Bibby Anna C, Maskell Nick A
Academic Respiratory Unit, Southmead Hospital, Westbury-on-Trym, Bristol, UK.
Curr Opin Pulm Med. 2016 Jul;22(4):392-8. doi: 10.1097/MCP.0000000000000258.
Pleural biopsies are often necessary if a pleural effusion remains undiagnosed after radiological imaging and pleural fluid analysis. There are many methods of obtaining pleural biopsies, including blind or image-guided procedures, closed-bevel or cutting-edge needles, and percutaneous or thoracoscopic approaches. This article will review recent research relating to these methods, aiming to provide an overview of the strengths and limitations of each technique.
Historically pleural biopsies were undertaken using a blind closed 'Abrams' needle method.
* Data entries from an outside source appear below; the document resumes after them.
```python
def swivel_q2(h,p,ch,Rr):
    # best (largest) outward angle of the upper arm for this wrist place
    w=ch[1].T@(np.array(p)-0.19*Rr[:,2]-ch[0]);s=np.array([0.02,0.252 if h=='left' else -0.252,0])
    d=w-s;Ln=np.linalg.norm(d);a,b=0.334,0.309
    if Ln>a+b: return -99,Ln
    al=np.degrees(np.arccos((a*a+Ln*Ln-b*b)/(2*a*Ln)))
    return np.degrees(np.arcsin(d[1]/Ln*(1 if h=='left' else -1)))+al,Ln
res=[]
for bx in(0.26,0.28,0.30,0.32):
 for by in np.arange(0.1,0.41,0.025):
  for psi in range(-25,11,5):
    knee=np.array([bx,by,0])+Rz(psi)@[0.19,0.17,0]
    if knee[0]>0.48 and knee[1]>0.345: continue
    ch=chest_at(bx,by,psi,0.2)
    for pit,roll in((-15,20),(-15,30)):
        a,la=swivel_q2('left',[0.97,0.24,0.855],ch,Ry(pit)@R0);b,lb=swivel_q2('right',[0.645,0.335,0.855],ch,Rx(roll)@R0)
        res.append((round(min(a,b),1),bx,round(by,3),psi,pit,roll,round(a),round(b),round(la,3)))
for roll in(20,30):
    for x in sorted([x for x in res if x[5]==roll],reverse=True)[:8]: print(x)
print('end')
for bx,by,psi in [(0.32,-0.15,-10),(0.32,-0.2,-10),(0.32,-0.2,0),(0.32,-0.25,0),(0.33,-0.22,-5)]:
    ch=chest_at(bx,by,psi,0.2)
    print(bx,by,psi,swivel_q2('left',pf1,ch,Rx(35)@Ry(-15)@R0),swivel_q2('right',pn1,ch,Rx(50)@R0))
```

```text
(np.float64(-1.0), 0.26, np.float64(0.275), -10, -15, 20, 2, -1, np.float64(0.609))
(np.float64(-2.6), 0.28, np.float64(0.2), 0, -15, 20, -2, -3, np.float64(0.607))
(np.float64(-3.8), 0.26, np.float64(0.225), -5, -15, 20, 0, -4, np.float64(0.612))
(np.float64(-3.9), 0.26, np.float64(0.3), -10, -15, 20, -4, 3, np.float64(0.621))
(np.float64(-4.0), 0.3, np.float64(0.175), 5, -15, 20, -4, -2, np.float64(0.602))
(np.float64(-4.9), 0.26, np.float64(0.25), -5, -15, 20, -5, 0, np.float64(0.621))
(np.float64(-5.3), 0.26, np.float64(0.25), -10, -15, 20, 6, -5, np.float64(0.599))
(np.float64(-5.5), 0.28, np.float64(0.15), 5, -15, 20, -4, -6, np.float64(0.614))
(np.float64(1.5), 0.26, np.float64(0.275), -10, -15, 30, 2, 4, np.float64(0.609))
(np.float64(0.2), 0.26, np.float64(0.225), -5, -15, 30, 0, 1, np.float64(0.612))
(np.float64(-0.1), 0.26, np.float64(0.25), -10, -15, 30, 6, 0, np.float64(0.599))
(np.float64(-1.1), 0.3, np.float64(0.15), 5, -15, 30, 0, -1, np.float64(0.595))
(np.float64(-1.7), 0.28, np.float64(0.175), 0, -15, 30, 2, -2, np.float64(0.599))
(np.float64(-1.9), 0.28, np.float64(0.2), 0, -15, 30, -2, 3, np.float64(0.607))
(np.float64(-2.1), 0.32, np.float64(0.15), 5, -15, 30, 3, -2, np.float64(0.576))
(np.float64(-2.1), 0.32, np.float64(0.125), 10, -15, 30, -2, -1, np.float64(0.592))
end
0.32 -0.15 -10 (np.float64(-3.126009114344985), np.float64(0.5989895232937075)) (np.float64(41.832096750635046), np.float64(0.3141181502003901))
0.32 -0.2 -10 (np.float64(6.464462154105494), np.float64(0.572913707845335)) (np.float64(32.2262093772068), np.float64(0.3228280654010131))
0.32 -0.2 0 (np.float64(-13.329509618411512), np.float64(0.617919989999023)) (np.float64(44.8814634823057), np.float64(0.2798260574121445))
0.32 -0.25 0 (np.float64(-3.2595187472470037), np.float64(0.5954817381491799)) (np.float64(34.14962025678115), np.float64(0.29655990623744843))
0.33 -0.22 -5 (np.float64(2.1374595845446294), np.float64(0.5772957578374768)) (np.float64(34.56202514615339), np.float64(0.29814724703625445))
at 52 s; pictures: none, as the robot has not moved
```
However, low diagnostic yields and high complication rates are seen with this technique compared with newer methods. Recent research compares image-guided, cutting-needle approaches to traditional Abrams biopsies, and evaluates the role of medical thoracoscopy in comparison to other techniques.
Thoracoscopic biopsies are the gold standard for investigating pleural disease. However, this service is not universally available and may be unsuitable for some patients. Image-guided cutting-needle biopsies under computed tomography or ultrasound guidance have high diagnostic rates and are useful in a wide patient population. The main role of Abrams biopsies is in the diagnosis of tuberculous pleuritis in resource-poor settings.
如果胸腔积液在影像学检查和胸腔积液分析后仍未确诊,通常需要进行胸膜活检。获取胸膜活检的方法有很多种,包括盲法或影像引导操作、闭式斜面针或切割针以及经皮或胸腔镜途径。本文将综述与这些方法相关的最新研究,旨在概述每种技术的优缺点。
过去,胸膜活检采用盲法闭式“Abrams”针技术。然而,与新方法相比,该技术的诊断率较低且并发症发生率较高。近期研究将影像引导的切割针方法与传统的Abrams活检进行了比较,并评估了内科胸腔镜与其他技术相比的作用。
胸腔镜活检是诊断胸膜疾病的金标准。然而,这项服务并非普遍可用,可能不适用于某些患者。在计算机断层扫描或超声引导下进行的影像引导切割针活检诊断率高,适用于广泛的患者群体。Abrams活检的主要作用是在资源匮乏地区诊断结核性胸膜炎。